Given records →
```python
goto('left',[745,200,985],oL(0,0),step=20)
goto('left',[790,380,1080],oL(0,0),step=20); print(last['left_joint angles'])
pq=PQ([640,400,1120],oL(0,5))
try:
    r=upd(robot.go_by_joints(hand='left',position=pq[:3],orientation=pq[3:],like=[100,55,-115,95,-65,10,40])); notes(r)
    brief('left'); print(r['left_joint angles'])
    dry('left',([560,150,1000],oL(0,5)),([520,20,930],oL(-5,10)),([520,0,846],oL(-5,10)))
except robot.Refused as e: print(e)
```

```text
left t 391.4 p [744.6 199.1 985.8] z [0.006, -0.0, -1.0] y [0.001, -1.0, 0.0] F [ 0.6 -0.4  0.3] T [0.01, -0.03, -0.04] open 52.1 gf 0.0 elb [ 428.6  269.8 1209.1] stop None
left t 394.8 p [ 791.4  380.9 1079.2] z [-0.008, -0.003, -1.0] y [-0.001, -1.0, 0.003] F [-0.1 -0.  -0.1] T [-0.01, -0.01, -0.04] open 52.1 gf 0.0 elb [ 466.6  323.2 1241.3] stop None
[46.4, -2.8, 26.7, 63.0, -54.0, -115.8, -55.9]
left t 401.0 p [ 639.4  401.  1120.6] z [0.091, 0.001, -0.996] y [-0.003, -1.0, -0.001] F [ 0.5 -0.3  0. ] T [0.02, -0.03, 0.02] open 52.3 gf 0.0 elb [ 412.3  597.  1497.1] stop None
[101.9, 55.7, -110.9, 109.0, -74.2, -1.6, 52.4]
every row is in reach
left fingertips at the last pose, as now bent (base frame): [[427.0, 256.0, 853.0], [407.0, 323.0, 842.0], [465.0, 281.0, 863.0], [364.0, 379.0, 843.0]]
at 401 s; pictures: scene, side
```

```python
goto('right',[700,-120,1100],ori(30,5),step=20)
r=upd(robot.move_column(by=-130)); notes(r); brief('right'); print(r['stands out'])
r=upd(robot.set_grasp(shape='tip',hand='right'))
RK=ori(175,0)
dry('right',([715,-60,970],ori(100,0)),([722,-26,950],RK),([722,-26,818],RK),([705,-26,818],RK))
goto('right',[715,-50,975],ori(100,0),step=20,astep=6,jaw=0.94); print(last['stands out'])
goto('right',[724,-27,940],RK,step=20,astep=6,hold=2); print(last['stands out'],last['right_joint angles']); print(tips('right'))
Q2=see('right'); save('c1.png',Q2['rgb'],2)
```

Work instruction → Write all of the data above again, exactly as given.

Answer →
```python
goto('left',[745,200,985],oL(0,0),step=20)
goto('left',[790,380,1080],oL(0,0),step=20); print(last['left_joint angles'])
pq=PQ([640,400,1120],oL(0,5))
try:
    r=upd(robot.go_by_joints(hand='left',position=pq[:3],orientation=pq[3:],like=[100,55,-115,95,-65,10,40])); notes(r)
    brief('left'); print(r['left_joint angles'])
    dry('left',([560,150,1000],oL(0,5)),([520,20,930],oL(-5,10)),([520,0,846],oL(-5,10)))
except robot.Refused as e: print(e)
```

```text
left t 391.4 p [744.6 199.1 985.8] z [0.006, -0.0, -1.0] y [0.001, -1.0, 0.0] F [ 0.6 -0.4  0.3] T [0.01, -0.03, -0.04] open 52.1 gf 0.0 elb [ 428.6  269.8 1209.1] stop None
left t 394.8 p [ 791.4  380.9 1079.2] z [-0.008, -0.003, -1.0] y [-0.001, -1.0, 0.003] F [-0.1 -0.  -0.1] T [-0.01, -0.01, -0.04] open 52.1 gf 0.0 elb [ 466.6  323.2 1241.3] stop None
[46.4, -2.8, 26.7, 63.0, -54.0, -115.8, -55.9]
left t 401.0 p [ 639.4  401.  1120.6] z [0.091, 0.001, -0.996] y [-0.003, -1.0, -0.001] F [ 0.5 -0.3  0. ] T [0.02, -0.03, 0.02] open 52.3 gf 0.0 elb [ 412.3  597.  1497.1] stop None
[101.9, 55.7, -110.9, 109.0, -74.2, -1.6, 52.4]
every row is in reach
left fingertips at the last pose, as now bent (base frame): [[427.0, 256.0, 853.0], [407.0, 323.0, 842.0], [465.0, 281.0, 863.0], [364.0, 379.0, 843.0]]
at 401 s; pictures: scene, side
```

```python
goto('right',[700,-120,1100],ori(30,5),step=20)
r=upd(robot.move_column(by=-130)); notes(r); brief('right'); print(r['stands out'])
r=upd(robot.set_grasp(shape='tip',hand='right'))
RK=ori(175,0)
dry('right',([715,-60,970],ori(100,0)),([722,-26,950],RK),([722,-26,818],RK),([705,-26,818],RK))
goto('right',[715,-50,975],ori(100,0),step=20,astep=6,jaw=0.94); print(last['stands out'])
goto('right',[724,-27,940],RK,step=20,astep=6,hold=2); print(last['stands out'],last['right_joint angles']); print(tips('right'))
Q2=see('right'); save('c1.png',Q2['rgb'],2)
```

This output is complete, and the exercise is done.